Preliminary results from the ongoing, first-in-human, Phase 1 trial of BMS-936559, an anti-PD-L1-specific monoclonal antibody were reported (Tykodi, Abstract 2510). Patients with advanced melanoma, NSCLC, RCC, CRC, ovarian, pancreatic, breast, or gastric cancers with progressive disease received BMS-936559 (every two weeks in 6 week cycles). The MTD was not identified and no correlation between AEs and drug dose was observed. Just 12 patients of 207 (6.8%) discontinued treatment due to drug-related AEs. The most common AEs included fatigue, infusion-related reaction, and diarrhea. Grade 3/4 AEs occurred in only 9% of patients and no drug-related deaths were observed. ORR were reported in patients with melanoma (17%), NSCLC (10%), RCC (12%), and ovarian cancer (6%). Durable tumor regressions and prolonged disease stabilization was reported for a proportion of patients with NSCLC, melanoma, and RCC.

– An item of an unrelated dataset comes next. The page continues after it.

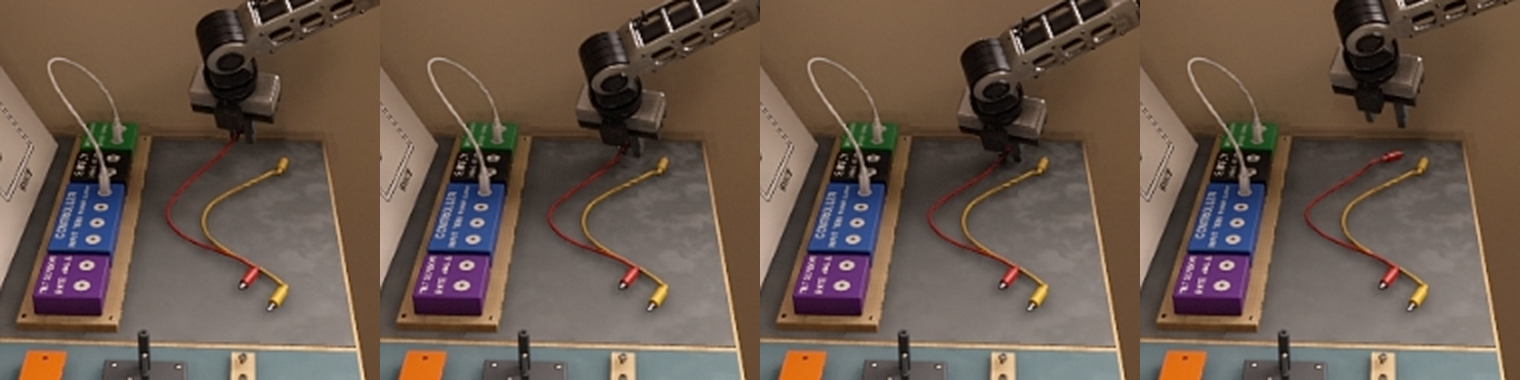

These studies demonstrate the potential of targeting the PD-1/PD-L1 checkpoint as a therapeutic strategy. These molecules appear to be very well tolerated and have efficacy in many advanced tumor types. Many questions remain unanswered about this novel approach to targeting cancer including: is efficacy limited to tumors that express PD-L1? If so, PD-L1 may serve as a biomarker to select patients for anti-PD-1 therapy. How durable are responses? Can these agents be utilized in combination with other therapies to improve efficacy? How do these agents compare to CTLA4 inhibitors? This is only the beginning of the road for this class of agents, and many of these questions may be answered in the near future as additional studies are completed with these agents and those also being developed by numerous other pharmaceutical companies. ASCO 2012 was PD-1’s debutant ball, but we may be only a few years away from its coronation.